As I would put it, the teaching is that life shoots an arrow in our heart. Ordinary life holds painful experiences---losses, illnesses, betrayals, accidents, warfare---painful circumstances. That’s the first arrow.


But then, we humans tend to resist that pain by telling ourselves that something’s wrong with the situation, or that something’s wrong with us. We label and judge ourselves, saying things like:

“I shouldn’t feel this way.”

“I don't know why I am crying, I know my deceased loved one is with God.”

“I don't know why it still hurts that my marriage came to an end.”


This is the second arrow we shoot into our own heart. We wound ourselves and multiply our own suffering, when we resist the painful experience, especially by telling ourselves it shouldn’t hurt.

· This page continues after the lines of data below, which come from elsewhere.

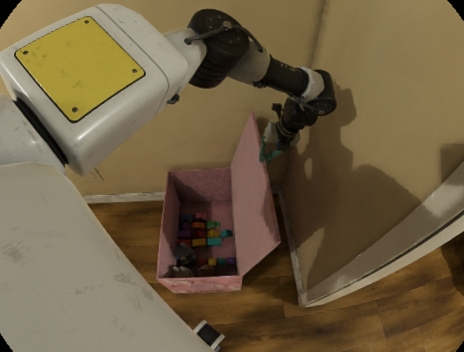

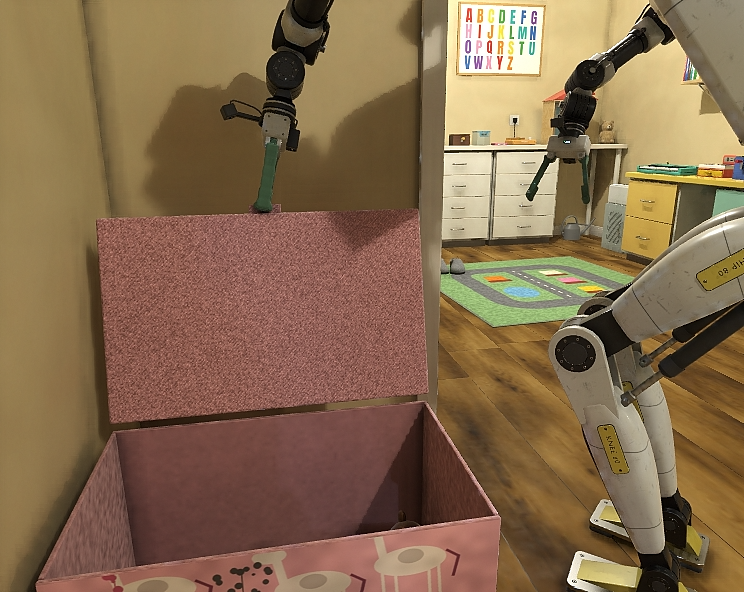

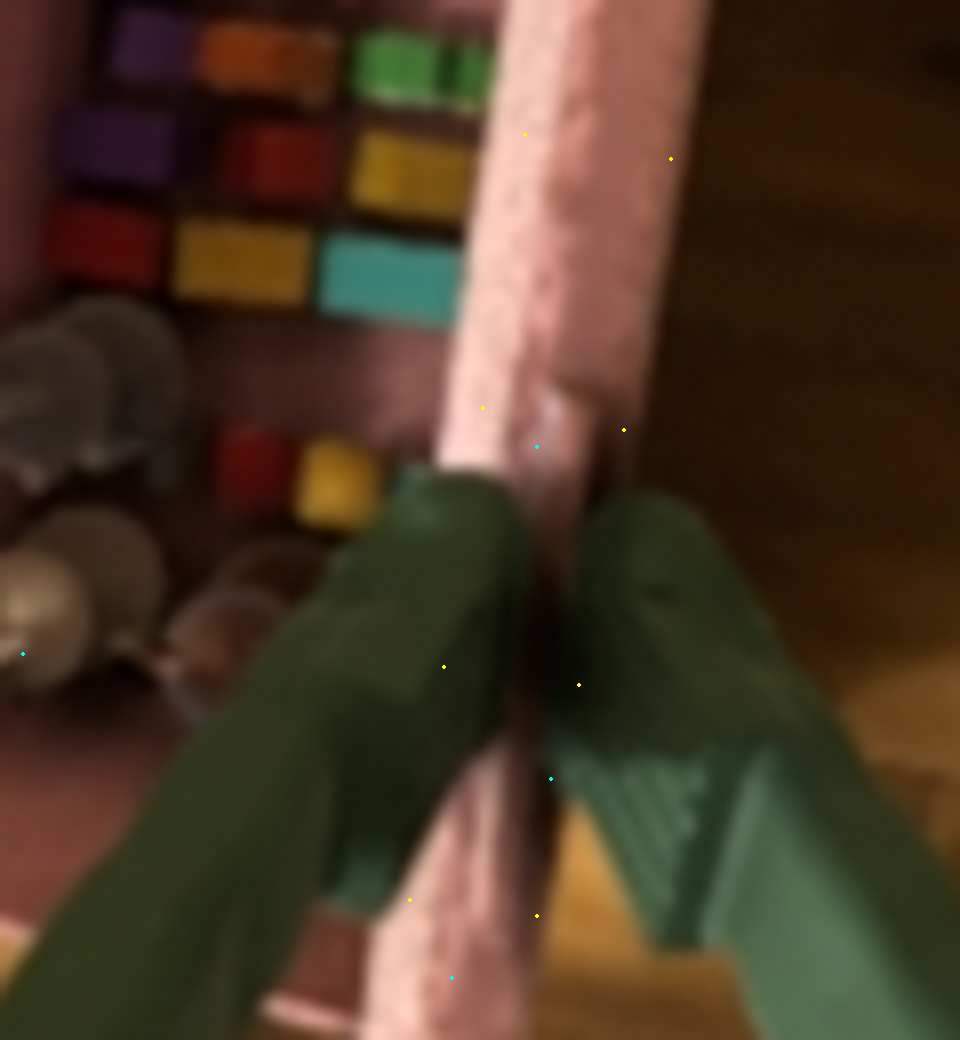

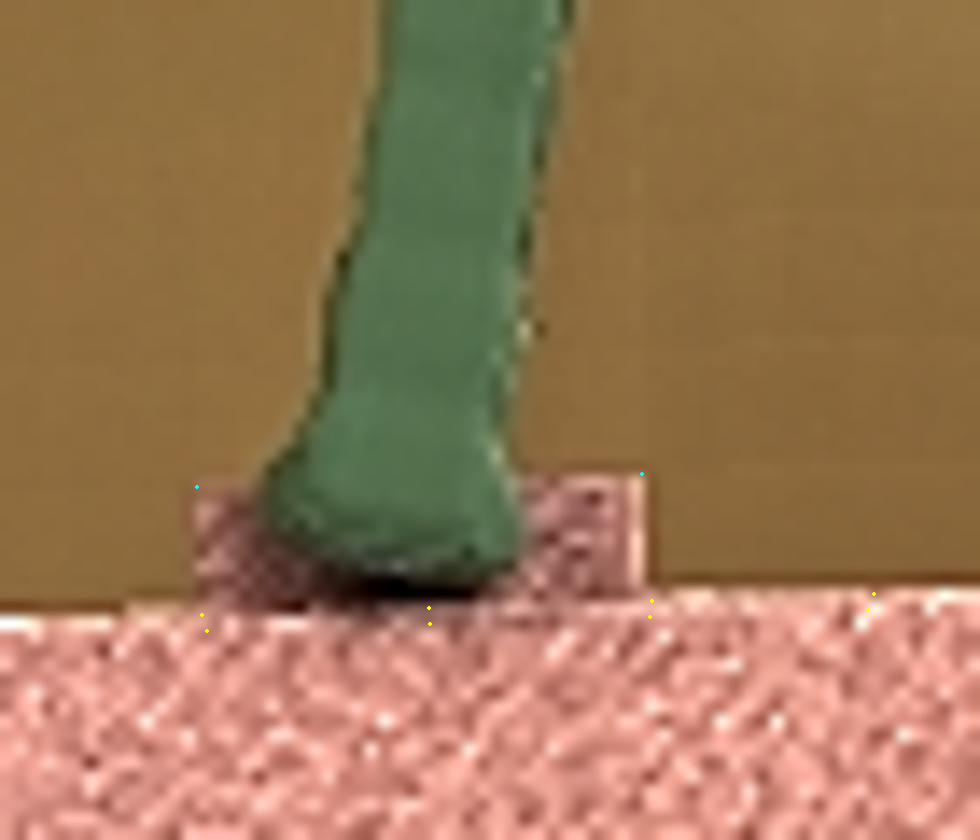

The first arrow (pain) is universal. The second arrow (suffering) is optional. We don't have to treat ourselves this way. So the encouragement is to notice when we are resisting, labeling, judging---and drop the second arrow. Drop that storyline that things ought to have been easier, that we deserved something better, that there must be something wrong with us, or that we messed something up.


In this fresh, free space, we can open ourselves to the reality of the pain, the loss that is actually happening. In this fresh, free space, we can open ourselves to the healing presence of God in contemplation and community.